Okay. My follow-up is with respect to the Ethernet business, you said [decided] how it was weak, but can you reconcile how the Ethernet business performed in lights of your strong performance and your notebook business when particularly netbooks where I thought you had like pretty good [detach] rates for Ethernet and as well as how do your retail business performed in the quarter since you were banking on lot of design wins for Ethernet?

Craig Barratt

I think the footprint of our Ethernet business in PCs is actually still somewhat different to our footprint of wireless LAN. Ethernet really grew up more on the motherboard side of the business. And so while we're very focused on increasing that overlap and getting Ethernet wins in netbooks and in laptops. That is not yet complete.

And similarly I think the switch business, we're seeing some nice growth there, but that's still off a more modest base. So I think the business is definitely on track with our expectations. I think the packet is a little bit weak in Q3 relates more to the motherboard side of the business.

Jack Lazar

Yeah, Eric, on netbooks while we do have some nice design wins with our wireless LAN, we don’t have all of them, right. I mean there are opportunities for us to increase our share in some of these netbooks and we're doing everything we can to clearly make that happen. So, I think this is an evolving business for us. We just happen to have a little bit of slowdown in this most recent quarter.

Eric Ghernati - Banc of America Securities

Just to clarify, was your retail business up year-over-year?

Jack Lazar

Yeah, I would assume it had to be up year-over-year. I was talking about it maybe.
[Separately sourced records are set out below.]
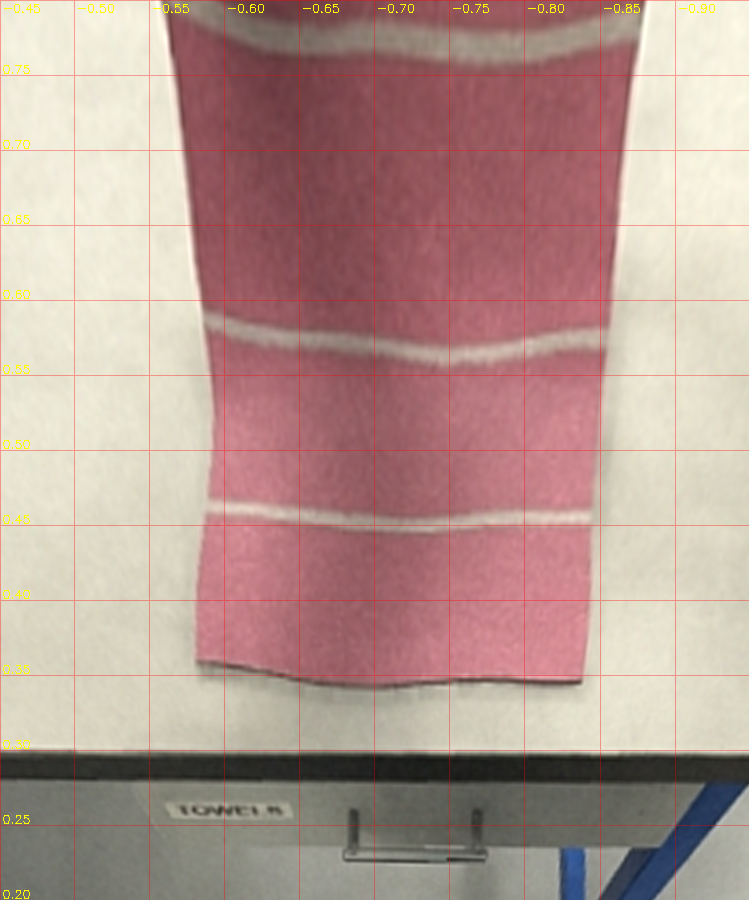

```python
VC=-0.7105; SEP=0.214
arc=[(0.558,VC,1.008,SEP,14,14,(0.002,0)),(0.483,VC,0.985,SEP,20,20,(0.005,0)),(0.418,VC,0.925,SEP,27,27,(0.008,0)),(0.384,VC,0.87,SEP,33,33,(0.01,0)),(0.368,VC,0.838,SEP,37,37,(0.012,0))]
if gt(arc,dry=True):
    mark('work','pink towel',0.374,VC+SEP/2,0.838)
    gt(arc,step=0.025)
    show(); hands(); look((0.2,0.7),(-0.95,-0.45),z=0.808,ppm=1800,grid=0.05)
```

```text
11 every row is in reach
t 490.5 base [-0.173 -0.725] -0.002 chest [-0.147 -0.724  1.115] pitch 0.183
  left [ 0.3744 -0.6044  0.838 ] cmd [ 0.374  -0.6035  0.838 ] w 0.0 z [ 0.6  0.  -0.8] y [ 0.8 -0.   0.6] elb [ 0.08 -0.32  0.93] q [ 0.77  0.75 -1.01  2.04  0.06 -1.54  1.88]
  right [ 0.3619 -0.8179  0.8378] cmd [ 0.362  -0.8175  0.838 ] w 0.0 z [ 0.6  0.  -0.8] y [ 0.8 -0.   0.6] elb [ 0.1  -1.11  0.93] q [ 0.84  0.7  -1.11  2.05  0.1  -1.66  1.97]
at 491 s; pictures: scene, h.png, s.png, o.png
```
Eric Ghernati - Banc of America Securities

I just want to make sure. And then finally, one last question with respect to OpEx, given the environments, you think you are ready to operate at these levels for beyond the December quarter? How do you think about budgeting going forward?

Jack Lazar

So I think one thing we've proven overtime is we're pretty practical group here. We try not to spend money that we don't have. And we take a pretty rational outlook as to the operating expenses that we're going to invest.

I would point out that we do have some pretty good things happening here as far as product cycles that we think are actually somewhat independent of the overall economy. And that's one of the reasons why you are seeing us do a little better as far as our outlook for the upcoming quarter as opposed to some of our competitors.
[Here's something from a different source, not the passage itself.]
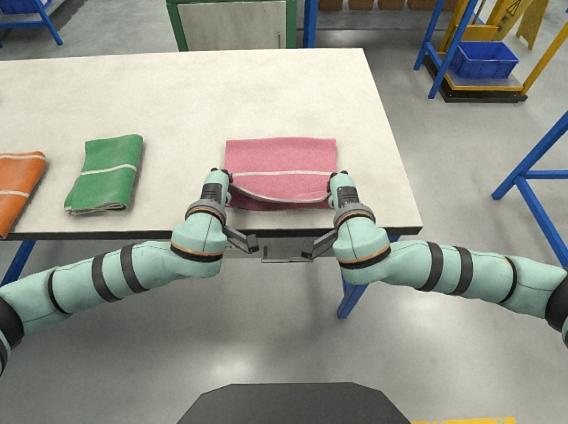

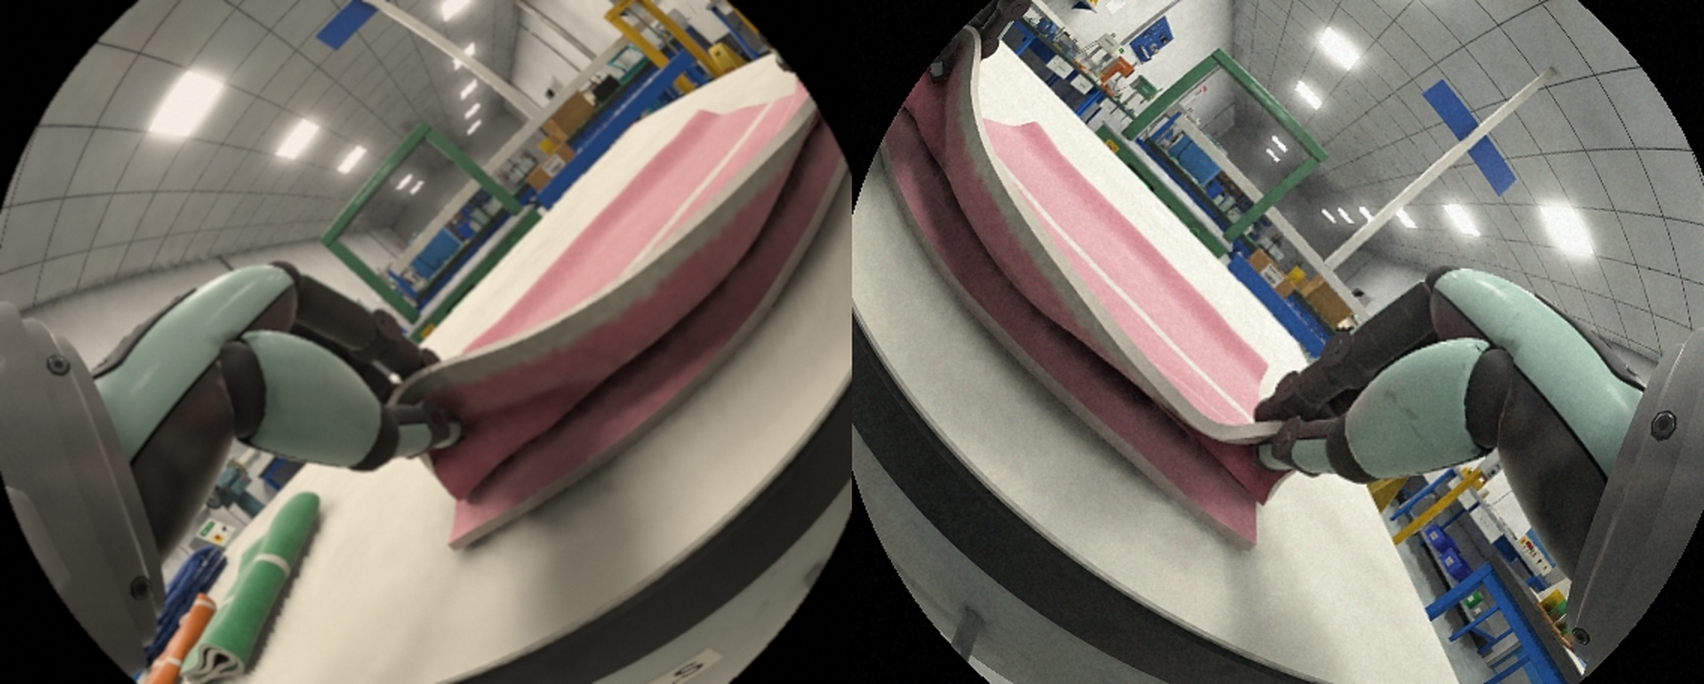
We are prepared to live within our reality, I would say it that way. Its sound like we're doing a lot of headcount hiring right now. We're very realistic about our revenue to the extent that that changes then our expense base will change. I think that's the approach we've always taken. You see it again this quarter where we've guided expenses to be essentially flat. And I think that's a realistic outlook on what is appropriate to spend at this point given based on the demand we have.

Eric Ghernati - Banc of America Securities

Thank you very much.

Craig Barratt

Thanks, Eric.

Operator

Our next question comes from Romit Shah of Barclays Capital.

Romit Shah - Barclays Capital

Well done. Jack, on the product cycles that you think are independent of the economy. Can you just remind us what the top three might be?

Jack Lazar

Well, I mean there's a couple. Obviously, we think that to the extent that the transition for 11n is happening whether the overall demand is up or down, you are going to see increases in 11n. So for example, we expect the 11n to be up next quarter, okay.

Secondarily, there are certain product cycles, such as the gaming SKUs that are really independent of what's going on in the overall economy. Its just starting to ramp and that's going to play out for quite a while.

And so, the third one I would point to is just individual areas, particularly in some of the diversification markets that we are going after, where we gain market share, right. It's all independent of what's going on in the overall economy because, frankly, we're working off a small base.

So I think those are probably the three key areas that we can really benefit from. Are we exposed in some of the traditional core wireless LAN? Sure. But I think we've plenty of opportunities to actually continue growing this company through the evolution of things, like the netbooks and the value-oriented PCs that are clearly making a dent on the marketplace.

Romit Shah - Barclays Capital

Thanks for that. Craig, could you just elaborate on the company's strategy with respect to acquisition? TI announced that they have some wireless assets for sale? It seemed like an opportunity to buy some revenues at $0.50 on the dollar also diversify the revenue stream. I am just wondering if you could just comment on those assets and the company's philosophy on acquisitions, particularly in this environment.

Craig Barratt

Sure. We continue to look at quite a range of acquisitions. We've done so for the last several years. But I'd say our purchase always been very, very cautious. We set the bar very high in terms of the fit with the strategy of the company, clearly, the financial metrics and culture and the number of things have to be very, very good fits for us.

So, I would suggest going forward that these challenging economic times do perhaps present more opportunities to us on a relative basis that could be favorable, but we're not going to do change or lure our standards in terms of the type of fit that we really need to achieve to make an acquisition successful.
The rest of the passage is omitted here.